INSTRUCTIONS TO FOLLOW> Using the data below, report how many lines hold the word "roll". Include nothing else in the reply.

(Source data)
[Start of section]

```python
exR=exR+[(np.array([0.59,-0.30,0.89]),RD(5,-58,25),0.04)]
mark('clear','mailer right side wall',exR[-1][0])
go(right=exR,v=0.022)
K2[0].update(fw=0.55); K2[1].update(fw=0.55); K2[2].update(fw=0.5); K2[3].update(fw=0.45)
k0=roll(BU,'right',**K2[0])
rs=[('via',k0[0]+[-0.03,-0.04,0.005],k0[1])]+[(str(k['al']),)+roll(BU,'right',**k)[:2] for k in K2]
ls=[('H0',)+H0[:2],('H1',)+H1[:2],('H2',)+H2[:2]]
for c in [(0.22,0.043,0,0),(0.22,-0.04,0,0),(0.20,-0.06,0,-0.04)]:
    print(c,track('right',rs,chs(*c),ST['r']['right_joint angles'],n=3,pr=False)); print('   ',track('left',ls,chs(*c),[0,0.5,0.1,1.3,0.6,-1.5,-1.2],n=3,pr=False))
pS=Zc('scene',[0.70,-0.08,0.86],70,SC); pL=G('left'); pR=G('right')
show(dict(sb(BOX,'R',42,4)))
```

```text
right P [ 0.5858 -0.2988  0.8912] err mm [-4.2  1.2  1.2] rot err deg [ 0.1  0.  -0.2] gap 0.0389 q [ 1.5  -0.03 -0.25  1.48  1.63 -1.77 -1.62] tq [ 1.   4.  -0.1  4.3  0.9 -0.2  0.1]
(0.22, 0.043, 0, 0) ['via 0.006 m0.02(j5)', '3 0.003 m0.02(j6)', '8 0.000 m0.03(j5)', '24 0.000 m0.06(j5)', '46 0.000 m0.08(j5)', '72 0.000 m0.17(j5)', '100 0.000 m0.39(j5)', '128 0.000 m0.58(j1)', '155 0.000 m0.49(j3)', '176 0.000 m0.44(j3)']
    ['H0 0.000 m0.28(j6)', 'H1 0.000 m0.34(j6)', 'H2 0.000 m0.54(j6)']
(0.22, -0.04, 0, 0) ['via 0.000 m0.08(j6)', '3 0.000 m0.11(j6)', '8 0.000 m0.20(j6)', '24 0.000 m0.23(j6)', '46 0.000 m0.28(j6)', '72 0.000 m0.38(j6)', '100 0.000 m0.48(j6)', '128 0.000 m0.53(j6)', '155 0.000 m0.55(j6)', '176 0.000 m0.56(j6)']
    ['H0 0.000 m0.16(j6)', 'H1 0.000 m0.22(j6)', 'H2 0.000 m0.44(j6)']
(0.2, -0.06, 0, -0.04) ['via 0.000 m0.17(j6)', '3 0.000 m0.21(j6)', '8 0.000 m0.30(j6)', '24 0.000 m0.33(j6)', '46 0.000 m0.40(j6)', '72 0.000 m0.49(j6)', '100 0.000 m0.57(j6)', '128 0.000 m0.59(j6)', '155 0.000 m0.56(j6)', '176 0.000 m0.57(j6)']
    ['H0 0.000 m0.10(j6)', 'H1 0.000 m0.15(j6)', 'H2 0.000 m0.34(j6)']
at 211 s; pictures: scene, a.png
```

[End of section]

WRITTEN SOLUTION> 2